KLIKAENEWS.COM,MADIUN- Pemerintah Kabupaten Madiun kembali menunjukkan komitmennya dalam menyerap aspirasi sekaligus mendekatkan pelayanan kepada masyarakat desa melalui Program Bahana Bersahaja (Bakti Harmoni Madiun Bersih, Sehat, dan Sejahtera).
Program yang digagas Bupati Madiun, Hari Wuryanto dan Wakil Bupati Purnomo Hadi ini kali ini dipusatkan di Desa Bodag, Kecamatan Kare, selama dua hari, Selasa-Rabu (12-13/5).
Sedikitnya terdapat tiga agenda utama dalam kegiatan tersebut, yakni Apel Kerja Bakti dan Pencanangan Bulan Bakti Gotong Royong Masyarakat (BBGRM) 2026, paparan evaluasi 10 Program Pokok PKK dan Posyandu tingkat Kabupaten Madiun, serta pembukaan peringatan Hari Kesatuan Gerak PKK Kabupaten Madiun.
Kegiatan turut dihadiri Ketua TP PKK Kabupaten Madiun Ny. Erni Hari Wuryanto, Wakil Ketua TP PKK Ny. Fitriya Purnomo Hadi, Sekda Kabupaten Madiun Sigit Biduarto, jajaran Forkopimda, staf ahli, asisten sekda, hingga pimpinan OPD di lingkungan Pemkab Madiun.
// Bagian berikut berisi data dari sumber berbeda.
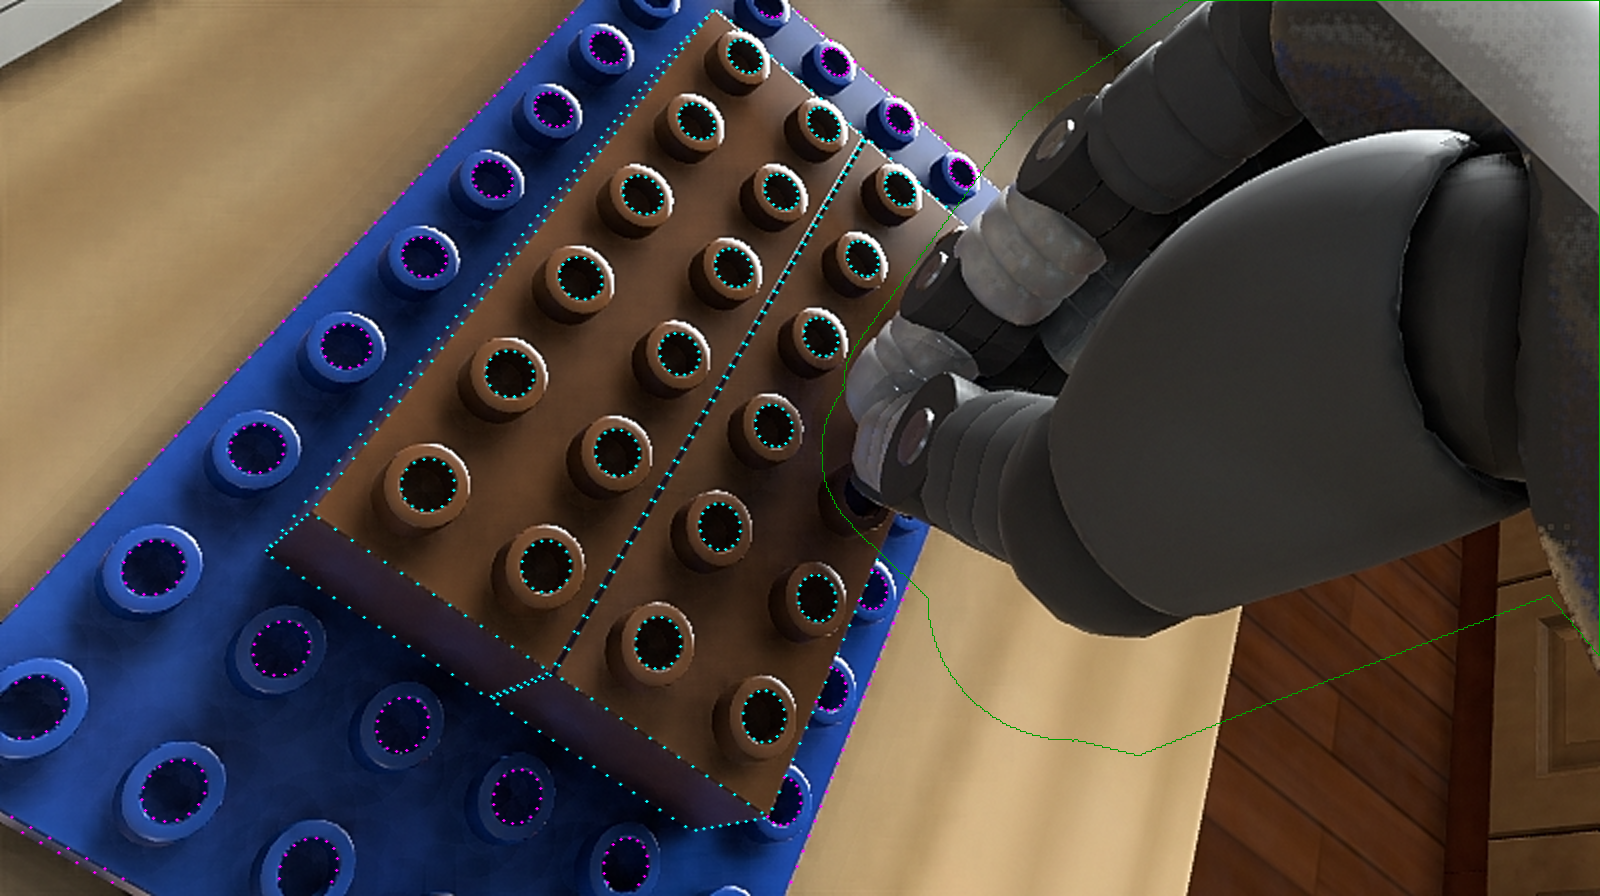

Rangkaian acara diawali pembukaan Bahana Bersahaja oleh Bupati Madiun, dilanjutkan kunjungan pasar murah, penyerahan bantuan peralatan olahraga, hingga pertandingan voli bersama warga.
Pada malam harinya, digelar sarasehan bersama masyarakat yang dihadiri langsung Bupati dan Wakil Bupati Madiun beserta jajaran OPD. Dalam forum tersebut, pemerintah berdialog langsung dengan warga untuk menyerap berbagai aspirasi masyarakat Desa Bodag yang dikenal sebagai sentra kakao dan durian.
Suasana sarasehan semakin meriah dengan penampilan seniman senior Abah Kirun serta penyerahan bantuan sosial kepada masyarakat.
Dalam sambutannya, Bupati Hari Wuryanto menyampaikan dipilihnya Desa Bodag sebagai lokasi Bahana Bersahaja karena desa tersebut berhasil meraih predikat juara desa tingkat Kabupaten Madiun. Ia menegaskan, visi Kabupaten Madiun “BERSAHAJA” tidak akan terwujud tanpa dukungan dan kolaborasi seluruh masyarakat.
“Semoga Kabupaten Madiun tetap aman, tenteram, sejahtera, serta menjadi daerah yang Baldatun Toyyibatun Warobbun Ghofur,” ujarnya.
Sementara itu, Wakil Bupati Purnomo Hadi menekankan pentingnya layanan kesehatan dalam program Bahana Bersahaja. Menurutnya, program ini menjadi upaya pemerintah menghadirkan layanan langsung di tengah masyarakat, termasuk pemeriksaan kesehatan gratis dan layanan dokter spesialis di Desa Bodag.
Ia juga mengimbau masyarakat memanfaatkan layanan kesehatan gratis untuk mendeteksi penyakit sejak dini, terutama penyakit tidak menular seperti diabetes yang berisiko memicu komplikasi serius hingga stroke. Selain itu, masyarakat diingatkan untuk menjaga kesehatan menghadapi potensi musim kemarau panjang akibat fenomena El Nino 2026.